Saturday, March 21, 2009

Growing Up and Growing Old

One person I knew used to say that growing old was mandatory, growing up was optional. But what he missed is that the key to happiness lies in which part of our youth we keep with us.

For many of us, we keep our teenage years with us. We spend much of our teenage years defining ourselves - the music we like, the clothes we choose, the friends we hang out with. More deeply, we form opinions about what sort of person we are - cheerful, thoughtful, optimistic, serious, happy-go-lucky. Unfortunately we've often mistaken in those opinions. Many of our young adult characteristics are actually the perfection of the coping strategies we started to develop as kids. They are the polish on how we try to fit in with groups, to belong, to get attention and approval.
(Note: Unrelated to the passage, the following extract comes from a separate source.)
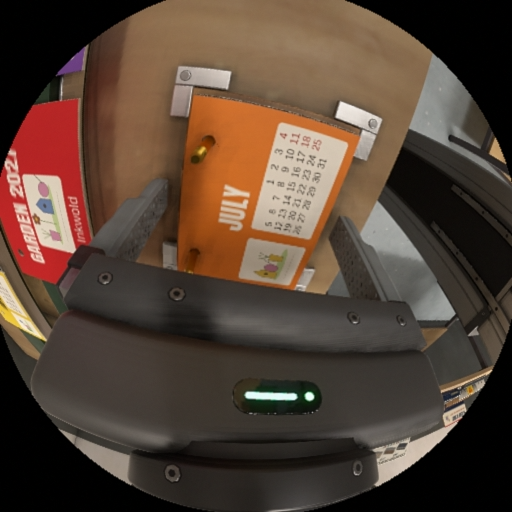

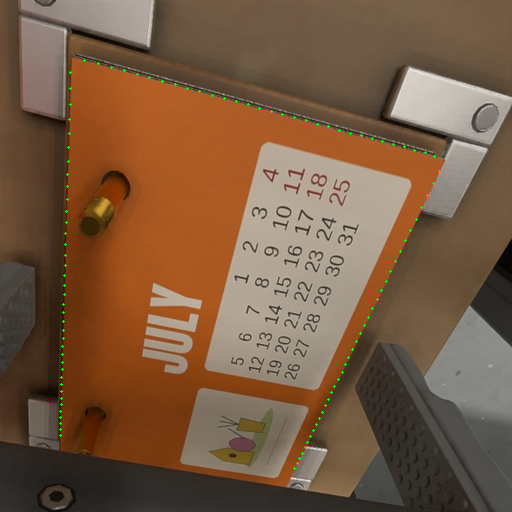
And having put on this persona, this ego, we carry it with us. We keep defining ourselves and our world in terms of what we want, what we like, what we dislike, who we are, without realizing that these are not fixed things about us, they are as fleeting and ephemeral as the wind. We have fixed opinions about what 'should' be done, when in fact there are no ultimate rules in this life, only actions and consequences. We judge ourselves and others according to these inner constructs, causing pain for ourselves and them when we don't live up to them. And the more of these inner strictures we add, the greater the burden we carry.

In particular we decide what we need in life to make us happy - a partner, children, house, great job, money, car, friends, a winning football team. But as we grow older, we find that we can have all those things and still be unhappy.

Life is ever changing. Not one thing is fixed, things come and things go. And rather than trying to mold life into the way we want it to be, our happiness depends on accepting life as it is and enjoying the stream of odd and fascinating things that it produces.

Now I come to realize that the youth I want to keep with me is the pure awareness of a little child. I will be very lucky if I can do that.